From the Departments of Cardiology (W.J.S., I.D., M.T.R., K.M.M., N.v.R., P.K.), Radiology and Nuclear Medicine (P.G.R., A.A.L, H.J.H., M.C.H.), Department of Epidemiology and Biostatistics (M.W.H.), VU University Medical Center, Amsterdam, The Netherlands; Turku PET Centre, Turku University Hospital and University of Turku, Turku, Finland (V.U., A.S., S.A.K, M.P., J.K.); and Department of Nuclear Medicine and PET, Institution of Radiology, Oncology and Radiation Science, Uppsala University, Uppsala, Sweden (T.K., J.S.).
Circ Cardiovasc Imaging. 2015 Jan;8(1). doi: 10.1161/CIRCIMAGING.114.002400.
Quantitative myocardial perfusion imaging is increasingly used for the diagnosis of coronary artery disease. Quantitative perfusion imaging allows to noninvasively calculate fractional flow reserve (FFR). This so-called relative flow reserve (RFR) is defined as the ratio of hyperemic myocardial blood flow (MBF) in a stenotic area to hyperemic MBF in a normal perfused area. The aim of this study was to assess the value of RFR in the detection of significant coronary artery disease.

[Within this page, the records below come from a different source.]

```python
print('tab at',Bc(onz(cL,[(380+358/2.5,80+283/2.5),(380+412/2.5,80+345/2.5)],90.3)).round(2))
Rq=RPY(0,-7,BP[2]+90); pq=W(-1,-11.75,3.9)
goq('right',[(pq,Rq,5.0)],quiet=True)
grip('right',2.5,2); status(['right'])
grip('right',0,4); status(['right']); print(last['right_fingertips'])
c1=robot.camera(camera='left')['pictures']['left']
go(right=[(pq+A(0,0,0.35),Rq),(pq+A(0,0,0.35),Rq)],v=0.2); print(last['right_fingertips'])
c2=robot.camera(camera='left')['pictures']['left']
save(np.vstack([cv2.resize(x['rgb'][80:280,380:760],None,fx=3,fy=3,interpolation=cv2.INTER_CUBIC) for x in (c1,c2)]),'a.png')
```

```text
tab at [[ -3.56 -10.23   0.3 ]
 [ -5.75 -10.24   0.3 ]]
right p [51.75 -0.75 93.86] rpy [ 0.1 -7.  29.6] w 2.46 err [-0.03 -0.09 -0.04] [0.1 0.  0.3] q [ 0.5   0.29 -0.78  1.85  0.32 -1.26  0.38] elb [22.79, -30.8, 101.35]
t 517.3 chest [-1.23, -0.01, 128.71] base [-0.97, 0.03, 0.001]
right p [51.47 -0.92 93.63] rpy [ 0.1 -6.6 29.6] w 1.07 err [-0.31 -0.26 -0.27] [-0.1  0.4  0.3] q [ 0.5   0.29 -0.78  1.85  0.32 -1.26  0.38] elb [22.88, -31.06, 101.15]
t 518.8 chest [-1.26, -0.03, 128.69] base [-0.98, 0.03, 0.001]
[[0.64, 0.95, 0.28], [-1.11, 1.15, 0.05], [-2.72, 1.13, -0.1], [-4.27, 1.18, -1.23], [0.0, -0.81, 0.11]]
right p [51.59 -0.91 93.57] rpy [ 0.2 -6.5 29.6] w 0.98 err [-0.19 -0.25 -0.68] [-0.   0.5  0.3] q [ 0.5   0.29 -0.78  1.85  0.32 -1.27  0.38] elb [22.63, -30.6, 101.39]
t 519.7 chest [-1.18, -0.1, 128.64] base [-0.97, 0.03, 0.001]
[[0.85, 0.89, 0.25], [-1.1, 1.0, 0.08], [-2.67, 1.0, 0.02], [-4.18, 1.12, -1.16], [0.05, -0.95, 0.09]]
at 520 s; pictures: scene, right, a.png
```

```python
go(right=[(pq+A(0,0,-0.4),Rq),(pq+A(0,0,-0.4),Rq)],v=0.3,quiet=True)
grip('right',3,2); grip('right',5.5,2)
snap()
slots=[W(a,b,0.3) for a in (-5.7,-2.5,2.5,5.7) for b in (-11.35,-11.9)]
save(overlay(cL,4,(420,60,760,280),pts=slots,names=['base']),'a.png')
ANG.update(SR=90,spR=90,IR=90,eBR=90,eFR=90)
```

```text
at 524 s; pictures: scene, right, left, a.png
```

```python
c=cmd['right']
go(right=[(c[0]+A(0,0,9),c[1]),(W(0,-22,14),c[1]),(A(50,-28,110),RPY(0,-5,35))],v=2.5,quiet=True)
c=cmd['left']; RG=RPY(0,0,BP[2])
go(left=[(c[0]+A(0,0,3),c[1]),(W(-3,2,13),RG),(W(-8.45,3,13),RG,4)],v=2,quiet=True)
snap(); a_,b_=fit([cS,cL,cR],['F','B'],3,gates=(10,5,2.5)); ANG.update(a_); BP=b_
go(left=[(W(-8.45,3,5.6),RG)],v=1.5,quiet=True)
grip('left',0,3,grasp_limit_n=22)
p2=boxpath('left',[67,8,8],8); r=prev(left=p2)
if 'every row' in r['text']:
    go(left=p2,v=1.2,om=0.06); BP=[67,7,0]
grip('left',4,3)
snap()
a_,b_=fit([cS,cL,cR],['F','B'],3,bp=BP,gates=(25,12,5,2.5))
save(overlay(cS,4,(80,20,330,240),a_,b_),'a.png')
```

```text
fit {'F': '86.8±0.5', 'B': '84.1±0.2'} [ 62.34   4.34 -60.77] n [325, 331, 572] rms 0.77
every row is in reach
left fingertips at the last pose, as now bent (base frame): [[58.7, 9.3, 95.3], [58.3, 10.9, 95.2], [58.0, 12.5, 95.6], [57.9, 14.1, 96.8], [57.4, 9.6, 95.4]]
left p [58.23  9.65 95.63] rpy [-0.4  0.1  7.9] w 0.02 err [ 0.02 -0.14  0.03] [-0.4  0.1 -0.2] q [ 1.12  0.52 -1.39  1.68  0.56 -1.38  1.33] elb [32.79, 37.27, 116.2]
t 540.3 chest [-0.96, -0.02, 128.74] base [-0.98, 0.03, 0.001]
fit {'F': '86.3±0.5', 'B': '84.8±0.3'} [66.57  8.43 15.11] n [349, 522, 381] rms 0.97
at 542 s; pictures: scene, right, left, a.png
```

From a clinical population of patients with suspected coronary artery disease who underwent oxygen-15-labeled water cardiac positron emission tomography and invasive coronary angiography, 92 patients with single- or 2-vessel disease were included. Intermediate lesions (diameter stenosis, 30%-90%; n=75) were interrogated by FFR. Thirty-eight (41%) vessels were deemed hemodynamically significant (>90% stenosis or FFR≤0.80). Hyperemic MBF, coronary flow reserve, and RFR were lower for vessels with a hemodynamically significant lesion (2.01±0.78 versus 2.90±1.16 mL·min(-1)·g(-1); P<0.001, 2.27±1.03 versus 3.10±1.29; P<0.001, and 0.67±0.23 versus 0.93±0.15; P<0.001, respectively). The correlation between RFR and FFR was moderate (r=0.54; P<0.01). Receiver operator characteristic curve analysis showed an area under the curve of 0.82 for RFR, which was not significantly higher compared with that for hyperemic MBF and coronary flow reserve (0.76; P=0.32 and 0.72; P=0.08, respectively).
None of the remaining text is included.